What the bank or credit union may not be telling about their juicy mortgage offer

You just went into a contract to buy a home, and now it’s time to get a mortgage loan to close escrow. If you decide to ask your local credit union or bank for mortgage info, make sure to read all the fine print. Here is some practical information to be aware of before you commit…

Credit unions and banks all have a profit motive, particularly banks. Granted everybody is out to earn a profit, however, a big bank generally has a corporate culture, subsequently has a board, and shareholders they must appease. A big bank is interested in one thing only- turning a profit. That is their sole objective, and it is how they operate in everything they do.
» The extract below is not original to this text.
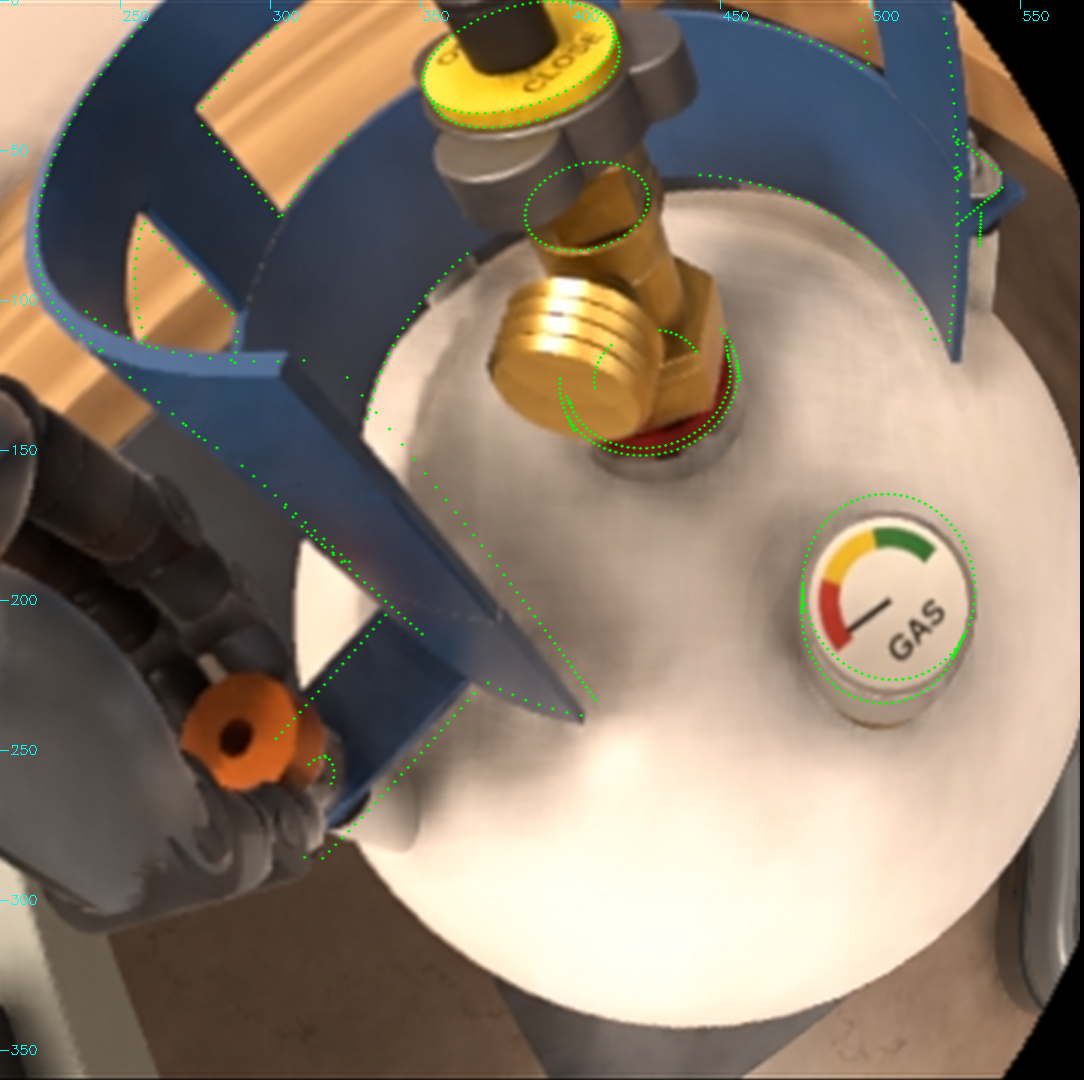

Credit unions are similar in the sense these companies offer mortgage loans, car loans, checking accounts, banking accounts, financial planning services, and all the other financial bells and whistles to their members with the objective of a bottom line. Getting a mortgage loan is probably the most high-ticket form of purchase you’ll ever make in your life. Doing it with a bank or a credit union just because they can do them and just because the interest rate and pricing and terms might sound attractive, doesn’t necessarily mean that you should, and here’s what you need to know.

Most banks and credit unions do not have an appetite for lending risk. That means unless your scenario is 110% squeaky, clean perfect, even if your debt ratio is in alignment with Fannie Mae and Freddie Mac guidelines, the banks still might not want to do your loan if your debt-to-income ratio is greater than 43% which represents a qualified mortgage.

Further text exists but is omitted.